March has already been a busy month for the biomanufacturing technology sector and here is in-Pharmatechnologist.com’s round-up of some of the developments so far.
First up is Merck Millipore which has expanded its Mobius CellReady bioreactor range with a 50L single-use stirred tank bioreactor designed to cater for pilot-scale mammalian cell culture process development projects.
Paul Chapman, VP Biopharm Process Solutions at the firm, said: “With this introduction, biopharmaceutical manufacturers now have a wider range of scalable single-use bioreactors offered by Merck Millipore, from three to two hundred liters.”
In terms of specifications the new reactor features Merck Millipore’s SensorReady process monitoring technology and what the firm claims is a process container with a 'unique' rigid base and top panel design that “enables simple, reliable and robust installation.”
Elsewhere Merck Millipore – or EMD Millipore as the firm is known in the US – has also expanded its reagents offering with the launch of CellPrime – a recombinant human lysozyme designed to improve protein recovery in E.coli-based biomanufacturing systems.
The firm claims its product delivers a five-fold increase in recovery efficiency compared with animal-derived lysozymes, which cell culture product manager Janmeet Anant said will help reduce costs and improve quality.
“Use of animal-derived lysozyme for extracting protein therapeutics has significant drawbacks, including high lot-to-lot variation,” he said, adding that – in contrast - recombinant human lysozyme is a more active in terms of cell lysis reagent and more consistent by virtue of being recombinant.
GE expands China training centre
Moving on to Shanghai, China where GE Healthcare has expanded the number of courses available at its ‘Fast Trak’ biomanufacturing training centre by adding a variety of new manufacturing platforms including cellular imaging technologies and tools for protein interaction studies.
The facility will also provide local manufacturers with bioprocess development services to help customers optimise manufacturing process.
Kieran Murphy, CEO of GE Healthcare Life Sciences, told attendees at the opening ceremony that: “The Chinese government has identified the development of the biopharmaceutical industry as one of the pillar industries in the country’s 12th 5 year plan of state, and our new investments here in Shanghai are aligned with that.“
GE offers similar training programmes at centres around the world, the most recently established of is in Singapore in collaboration with Ngee Ann Polytechnic.
In other GE biotechnology news the firm has launched a new affinity resin for antibody fragment purification that it developed in partnership with Netherlands- based antibody specialist BAC BV.
The resin – LambdaFabSelect - is a designed tool for the GMP-regulated purification of antibodies and fragments that contain a lambda light chain, which are the focus of much drug industry attention at the moment as they are generally better at penetrating cells than ‘complete’ antibodies.
The launch follows the pattern GE set when it brought KappaSelect - an affinity resin developed in an earlier collaboration with BAC – to the market as a means of purifying antibody fragments containing the kappa light chain.

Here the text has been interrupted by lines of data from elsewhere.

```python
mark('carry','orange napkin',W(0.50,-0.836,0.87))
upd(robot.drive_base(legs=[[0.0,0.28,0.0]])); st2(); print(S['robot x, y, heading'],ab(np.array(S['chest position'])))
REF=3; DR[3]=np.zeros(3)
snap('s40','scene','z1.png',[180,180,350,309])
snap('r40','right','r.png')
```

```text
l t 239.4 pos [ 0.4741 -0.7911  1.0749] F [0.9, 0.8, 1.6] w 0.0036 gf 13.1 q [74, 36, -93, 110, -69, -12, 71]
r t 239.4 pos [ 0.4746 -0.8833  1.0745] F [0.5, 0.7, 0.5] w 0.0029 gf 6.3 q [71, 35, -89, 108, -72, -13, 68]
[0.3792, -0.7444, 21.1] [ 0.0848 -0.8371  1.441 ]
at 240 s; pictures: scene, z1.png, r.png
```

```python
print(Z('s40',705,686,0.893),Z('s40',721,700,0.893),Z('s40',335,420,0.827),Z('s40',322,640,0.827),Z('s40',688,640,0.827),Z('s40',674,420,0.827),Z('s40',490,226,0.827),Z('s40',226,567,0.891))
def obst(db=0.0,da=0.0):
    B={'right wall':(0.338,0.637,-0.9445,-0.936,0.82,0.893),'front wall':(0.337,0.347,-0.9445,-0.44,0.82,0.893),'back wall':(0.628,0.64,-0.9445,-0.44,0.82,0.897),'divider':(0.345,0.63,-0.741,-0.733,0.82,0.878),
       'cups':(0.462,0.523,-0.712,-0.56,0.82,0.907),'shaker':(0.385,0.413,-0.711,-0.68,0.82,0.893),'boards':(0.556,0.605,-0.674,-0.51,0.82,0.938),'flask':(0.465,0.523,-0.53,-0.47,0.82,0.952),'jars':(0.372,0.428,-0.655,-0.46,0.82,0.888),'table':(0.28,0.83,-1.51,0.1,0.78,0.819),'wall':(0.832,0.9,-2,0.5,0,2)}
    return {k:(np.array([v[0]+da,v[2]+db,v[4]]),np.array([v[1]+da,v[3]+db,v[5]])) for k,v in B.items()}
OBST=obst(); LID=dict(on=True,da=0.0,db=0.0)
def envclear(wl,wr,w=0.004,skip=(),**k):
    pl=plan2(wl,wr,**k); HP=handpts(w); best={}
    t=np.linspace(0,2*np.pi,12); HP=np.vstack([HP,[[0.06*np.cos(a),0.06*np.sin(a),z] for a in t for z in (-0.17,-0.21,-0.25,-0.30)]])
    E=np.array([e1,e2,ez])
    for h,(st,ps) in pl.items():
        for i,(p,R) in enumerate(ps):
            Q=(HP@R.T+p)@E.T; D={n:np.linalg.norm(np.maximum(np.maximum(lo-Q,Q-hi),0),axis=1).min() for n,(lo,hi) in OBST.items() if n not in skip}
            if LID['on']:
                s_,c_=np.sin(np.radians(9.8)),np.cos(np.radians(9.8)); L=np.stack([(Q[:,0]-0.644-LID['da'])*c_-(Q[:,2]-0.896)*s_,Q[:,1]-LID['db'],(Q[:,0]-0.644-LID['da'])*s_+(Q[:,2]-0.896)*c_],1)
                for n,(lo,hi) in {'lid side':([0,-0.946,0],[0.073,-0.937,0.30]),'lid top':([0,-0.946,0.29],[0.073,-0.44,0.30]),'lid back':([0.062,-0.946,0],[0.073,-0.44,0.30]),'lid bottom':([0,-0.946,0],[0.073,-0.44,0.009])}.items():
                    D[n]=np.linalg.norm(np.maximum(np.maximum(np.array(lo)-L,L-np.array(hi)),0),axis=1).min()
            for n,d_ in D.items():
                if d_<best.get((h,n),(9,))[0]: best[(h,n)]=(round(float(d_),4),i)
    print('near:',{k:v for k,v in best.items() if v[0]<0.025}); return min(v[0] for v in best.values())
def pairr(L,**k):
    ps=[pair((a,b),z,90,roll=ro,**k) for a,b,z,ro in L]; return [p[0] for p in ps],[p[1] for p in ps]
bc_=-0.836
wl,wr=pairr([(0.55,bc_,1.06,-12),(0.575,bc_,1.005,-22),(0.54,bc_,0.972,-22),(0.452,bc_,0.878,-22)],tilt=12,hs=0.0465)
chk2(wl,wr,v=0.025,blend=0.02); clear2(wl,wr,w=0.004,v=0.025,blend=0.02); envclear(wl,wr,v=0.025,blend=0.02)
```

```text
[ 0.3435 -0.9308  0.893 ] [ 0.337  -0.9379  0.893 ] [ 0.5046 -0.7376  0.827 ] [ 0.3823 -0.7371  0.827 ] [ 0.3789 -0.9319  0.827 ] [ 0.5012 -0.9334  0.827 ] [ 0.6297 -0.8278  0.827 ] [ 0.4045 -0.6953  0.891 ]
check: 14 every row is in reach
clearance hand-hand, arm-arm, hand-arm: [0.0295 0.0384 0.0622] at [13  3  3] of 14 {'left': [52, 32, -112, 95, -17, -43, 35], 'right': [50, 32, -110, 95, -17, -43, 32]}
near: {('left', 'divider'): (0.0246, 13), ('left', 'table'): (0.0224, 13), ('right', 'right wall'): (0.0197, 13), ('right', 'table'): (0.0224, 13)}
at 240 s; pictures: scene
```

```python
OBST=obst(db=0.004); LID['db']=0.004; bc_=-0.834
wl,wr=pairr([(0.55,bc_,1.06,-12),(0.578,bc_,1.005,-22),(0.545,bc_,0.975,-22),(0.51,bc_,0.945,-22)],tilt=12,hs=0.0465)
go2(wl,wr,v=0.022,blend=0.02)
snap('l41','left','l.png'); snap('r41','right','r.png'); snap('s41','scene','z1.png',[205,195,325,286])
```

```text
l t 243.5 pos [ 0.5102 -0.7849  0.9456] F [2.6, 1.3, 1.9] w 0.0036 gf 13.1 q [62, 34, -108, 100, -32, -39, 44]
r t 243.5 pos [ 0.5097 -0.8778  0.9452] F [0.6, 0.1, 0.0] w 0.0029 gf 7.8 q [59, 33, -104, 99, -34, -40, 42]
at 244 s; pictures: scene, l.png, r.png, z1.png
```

GEA to buy aseptic valve specialist
And finally still in Europe, GEA Group which has bought Switzerland-based aseptic and hygienic value supplier Aseptomag.
The deal – worth CHF19.5m (€16.1m) – will see Aseptomag portfolio of valve techynologies and 35-strong workforce join GEA’s mechanical equipment segment.
GEA said the acquisition will expand its expertise in the fast-growing area of sterile and aseptic applications and increase its components offering in the food and pharmaceutical markets.
Board member Niels Graugaard said: “Aseptomag is a strong addition to our existing product portfolio. Our worldwide sales network offers new market opportunities for Aseptomag products."